味皇さまバンザイ !

「うまいぞぉぉぉ!」で有名な味皇さまに敬意を表し、「美味なる」場所と音楽のWebログ。

和幸・目白

2008年11月02日 | Weblog
こんなところにというほど、目白の住宅街の一角に佇む茶事懐石の名店「和幸」。
昨年、ミシュランで二つ星を獲得したが、そんなことにはお構いなくこれまでも、そしてこれからも変わらないお店と思う。

辻留出身のご主人の料理は、確認するのを忘れたが、15,6年前のまだ光輝いていた辻留の頃の風合いを感じた。ひょっとするとあの味は高橋さんの味だったのかもしれない。共通するのは、素材を正確にど真ん中に据えた料理。

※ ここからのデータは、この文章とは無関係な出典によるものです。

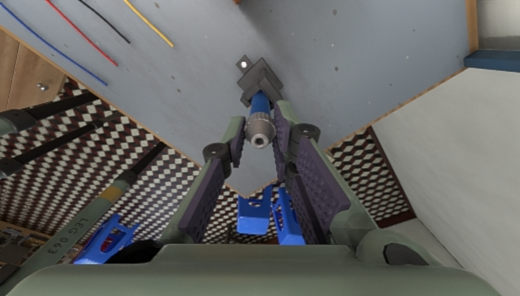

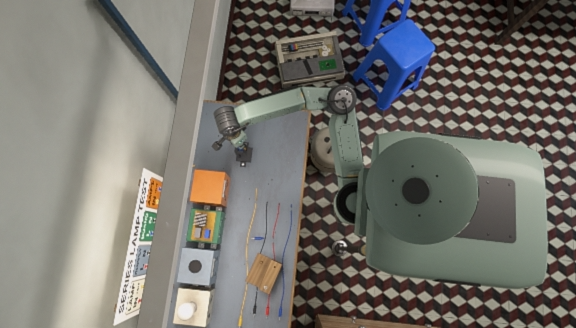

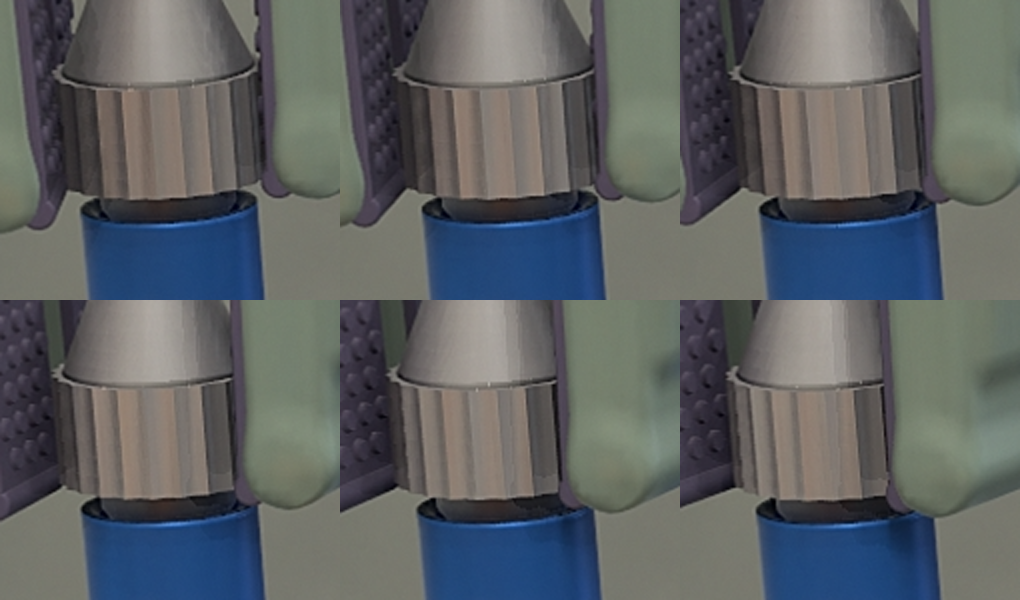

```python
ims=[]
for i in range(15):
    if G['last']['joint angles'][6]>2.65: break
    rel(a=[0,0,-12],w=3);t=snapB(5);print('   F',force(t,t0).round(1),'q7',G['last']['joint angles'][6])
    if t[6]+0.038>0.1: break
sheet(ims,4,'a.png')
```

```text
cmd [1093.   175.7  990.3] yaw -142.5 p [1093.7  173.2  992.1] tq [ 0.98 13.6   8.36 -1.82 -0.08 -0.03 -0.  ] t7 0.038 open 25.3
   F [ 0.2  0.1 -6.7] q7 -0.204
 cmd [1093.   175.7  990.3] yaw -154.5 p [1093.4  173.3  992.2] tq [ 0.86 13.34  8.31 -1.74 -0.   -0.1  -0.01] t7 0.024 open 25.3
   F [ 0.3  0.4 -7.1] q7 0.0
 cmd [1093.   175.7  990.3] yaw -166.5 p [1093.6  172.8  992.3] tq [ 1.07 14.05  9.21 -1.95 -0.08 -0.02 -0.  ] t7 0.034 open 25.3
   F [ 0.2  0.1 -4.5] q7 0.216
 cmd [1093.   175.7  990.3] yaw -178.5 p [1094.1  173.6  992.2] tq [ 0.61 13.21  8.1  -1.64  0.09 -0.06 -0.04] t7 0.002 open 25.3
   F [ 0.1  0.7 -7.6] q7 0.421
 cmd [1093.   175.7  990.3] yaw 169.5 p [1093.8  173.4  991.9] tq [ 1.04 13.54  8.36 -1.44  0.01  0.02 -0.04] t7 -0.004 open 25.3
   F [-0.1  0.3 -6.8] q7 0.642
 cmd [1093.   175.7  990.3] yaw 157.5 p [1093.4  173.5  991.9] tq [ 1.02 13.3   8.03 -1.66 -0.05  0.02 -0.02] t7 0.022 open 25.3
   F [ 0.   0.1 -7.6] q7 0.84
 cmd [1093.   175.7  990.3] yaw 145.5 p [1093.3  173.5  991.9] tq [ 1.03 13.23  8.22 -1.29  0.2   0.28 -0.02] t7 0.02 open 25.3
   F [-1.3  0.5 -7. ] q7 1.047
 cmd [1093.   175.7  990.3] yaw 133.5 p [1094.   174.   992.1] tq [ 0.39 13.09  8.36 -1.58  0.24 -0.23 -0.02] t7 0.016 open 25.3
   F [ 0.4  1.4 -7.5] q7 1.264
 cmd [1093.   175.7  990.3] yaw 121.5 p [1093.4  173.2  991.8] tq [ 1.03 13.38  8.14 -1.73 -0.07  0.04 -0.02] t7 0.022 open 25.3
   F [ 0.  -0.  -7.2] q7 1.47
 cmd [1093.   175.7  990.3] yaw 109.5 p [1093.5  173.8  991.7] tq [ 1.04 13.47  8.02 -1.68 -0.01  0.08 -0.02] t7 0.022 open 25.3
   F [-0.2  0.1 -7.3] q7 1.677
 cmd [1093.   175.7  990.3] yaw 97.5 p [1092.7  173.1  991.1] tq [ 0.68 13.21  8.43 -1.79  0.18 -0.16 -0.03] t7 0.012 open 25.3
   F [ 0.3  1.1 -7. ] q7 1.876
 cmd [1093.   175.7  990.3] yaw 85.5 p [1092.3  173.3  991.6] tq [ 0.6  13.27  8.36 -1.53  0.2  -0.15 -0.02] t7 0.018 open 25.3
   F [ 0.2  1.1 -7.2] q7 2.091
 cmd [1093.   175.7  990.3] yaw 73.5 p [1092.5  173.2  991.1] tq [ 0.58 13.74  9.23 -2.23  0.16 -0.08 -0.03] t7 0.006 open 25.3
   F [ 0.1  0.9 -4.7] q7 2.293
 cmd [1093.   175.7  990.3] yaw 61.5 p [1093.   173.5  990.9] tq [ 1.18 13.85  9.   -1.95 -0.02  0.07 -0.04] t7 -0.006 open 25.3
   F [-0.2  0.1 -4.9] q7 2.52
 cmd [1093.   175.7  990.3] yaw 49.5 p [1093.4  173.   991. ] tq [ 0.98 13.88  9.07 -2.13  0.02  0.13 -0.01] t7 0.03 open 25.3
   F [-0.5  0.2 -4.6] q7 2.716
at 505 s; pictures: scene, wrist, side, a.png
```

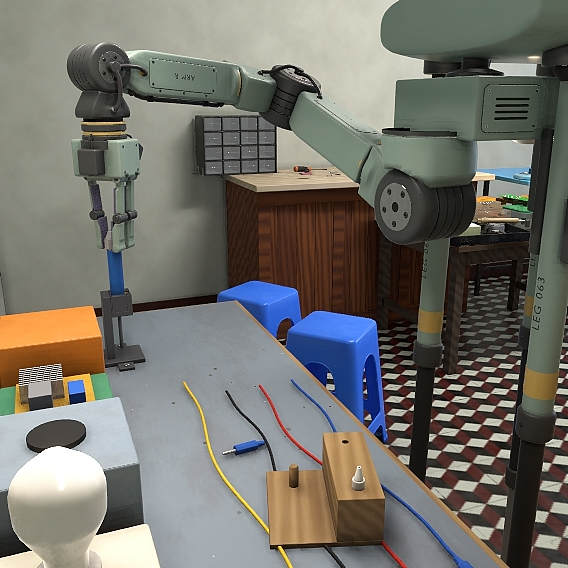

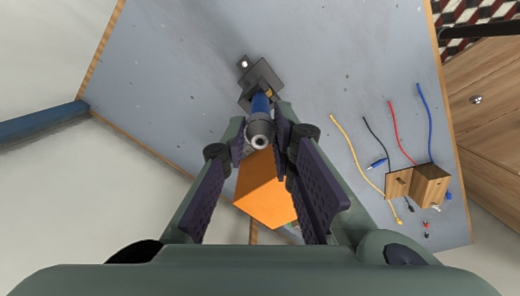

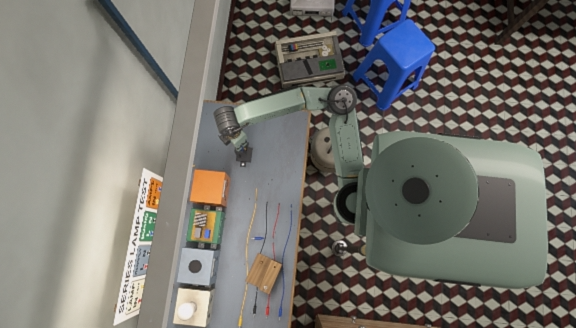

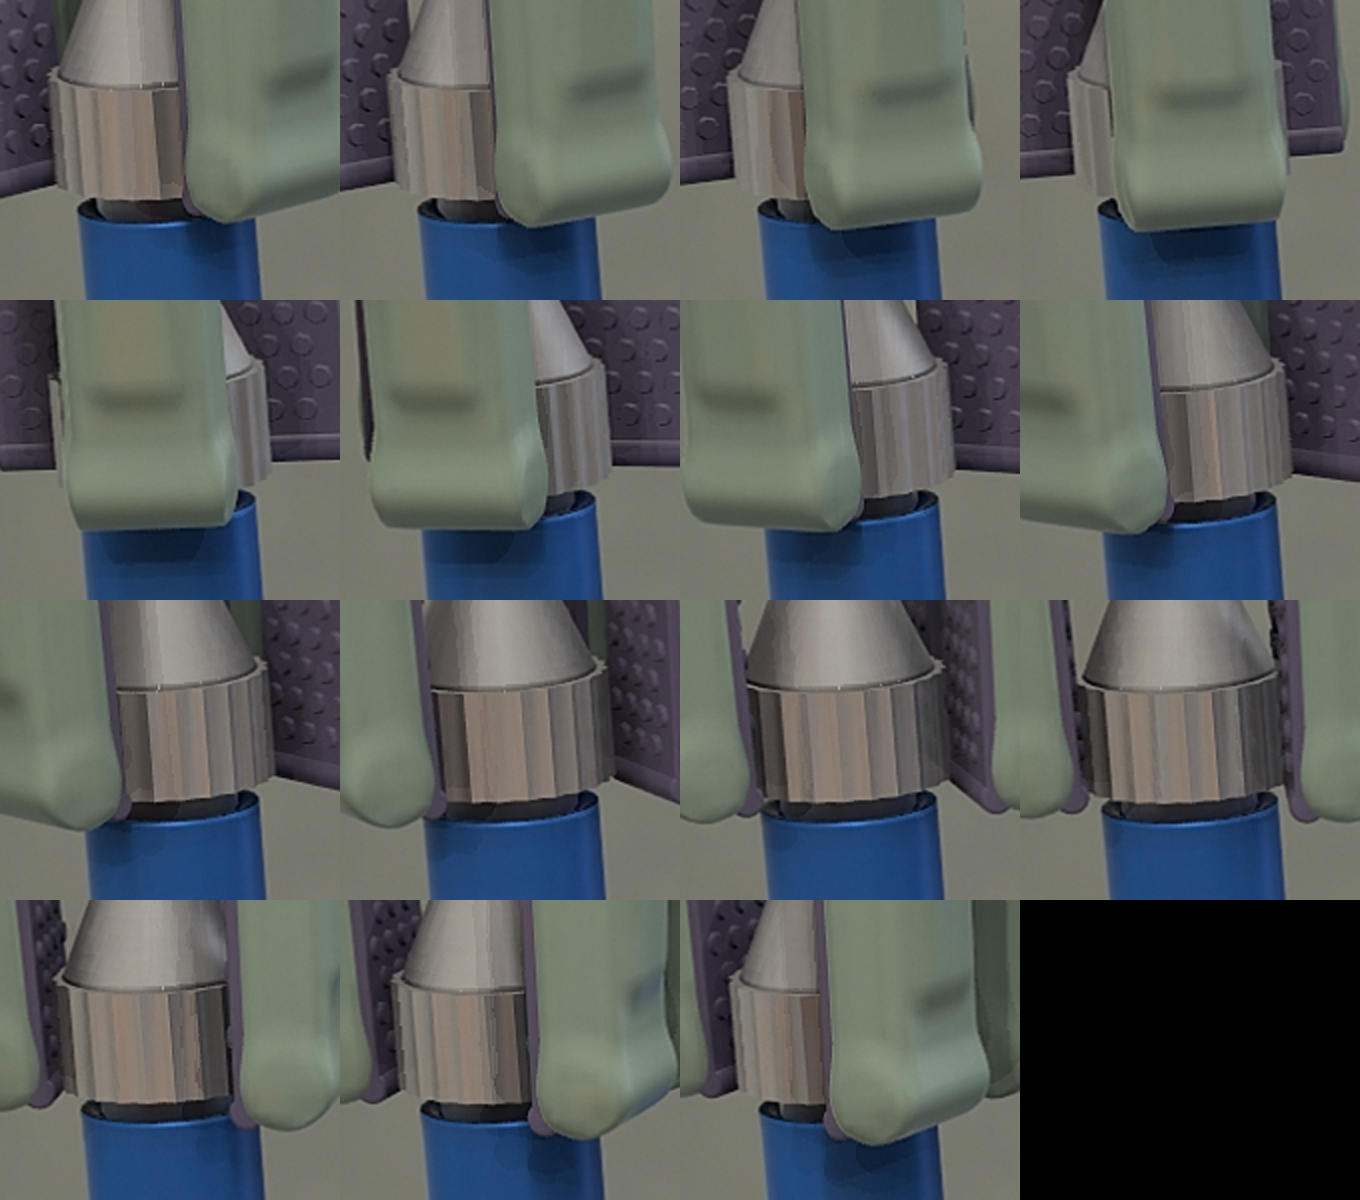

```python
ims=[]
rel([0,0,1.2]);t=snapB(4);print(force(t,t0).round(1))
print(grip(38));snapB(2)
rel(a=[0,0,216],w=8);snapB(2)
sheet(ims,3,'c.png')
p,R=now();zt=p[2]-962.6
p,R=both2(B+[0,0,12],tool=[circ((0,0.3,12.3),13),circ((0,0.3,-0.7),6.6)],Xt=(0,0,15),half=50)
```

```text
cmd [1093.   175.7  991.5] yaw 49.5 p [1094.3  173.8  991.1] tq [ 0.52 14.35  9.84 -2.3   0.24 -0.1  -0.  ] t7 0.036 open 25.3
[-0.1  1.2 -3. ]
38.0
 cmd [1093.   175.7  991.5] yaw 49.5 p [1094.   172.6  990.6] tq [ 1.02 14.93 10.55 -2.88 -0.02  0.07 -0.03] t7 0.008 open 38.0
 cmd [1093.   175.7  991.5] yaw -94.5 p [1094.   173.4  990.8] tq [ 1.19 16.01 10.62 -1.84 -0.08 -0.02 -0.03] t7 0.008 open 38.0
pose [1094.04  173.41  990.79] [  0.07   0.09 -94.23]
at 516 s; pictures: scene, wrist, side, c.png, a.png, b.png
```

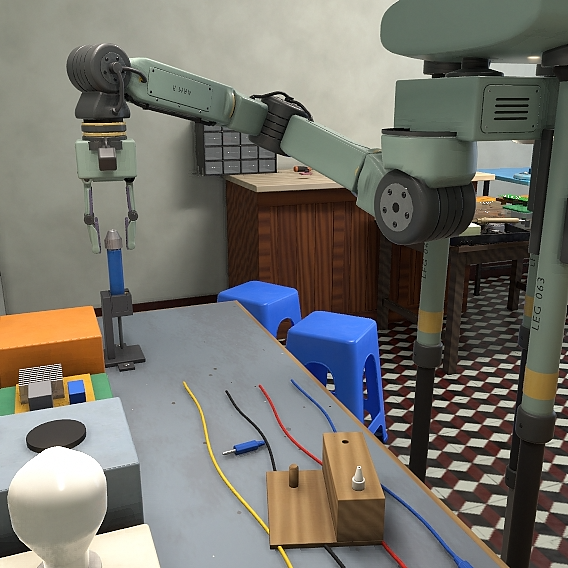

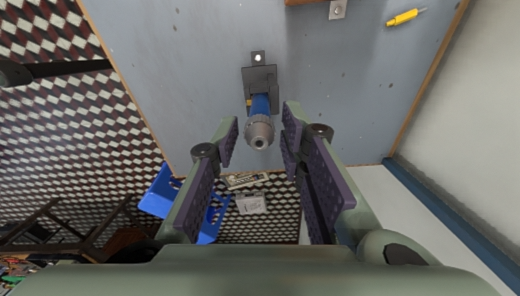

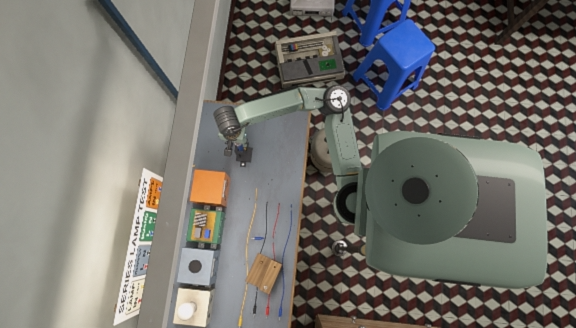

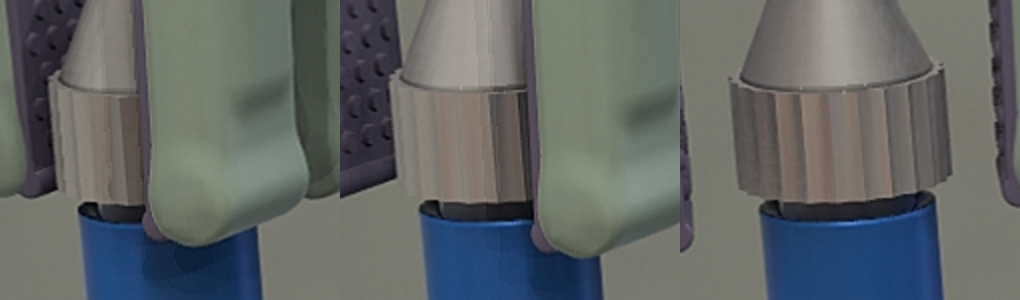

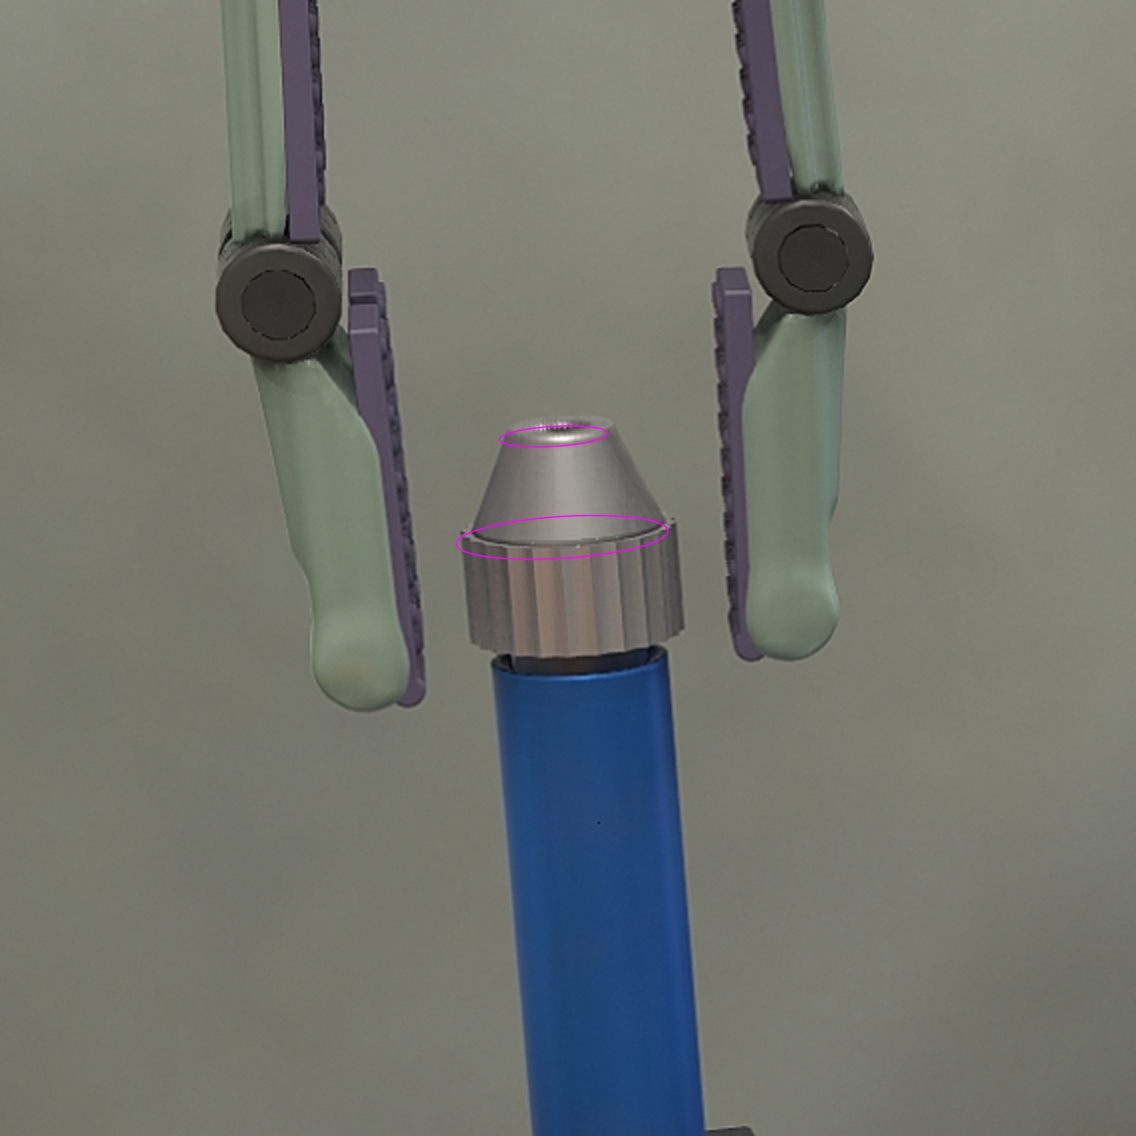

料理というものが創意工夫の高見を常に目指し続けている中で、まさに「不易流行」を最高の境地とする料理のあり方を目さしたものだと僕は考えている。
旬の最高の素材を使い、それがもっとも自然にもっともおいしく味わえる料理法を愚直に探求し、無駄と虚飾を排した直球ど真ん中の料理がこの店、そして古き良き辻留が目指していたものではないかと思う。
すばらしい創意工夫に感動することの方が楽しいしまた喜びも大きいもの確かだが、たまにはこうした超正統派のある種何の変哲もない真っ当な「料理」を食べることも、きわめて得難い感動があるものだ。

お値段は決して安くないが、ご主人がご高齢であることもあり、今のうちに確かめておいて欲しい味である。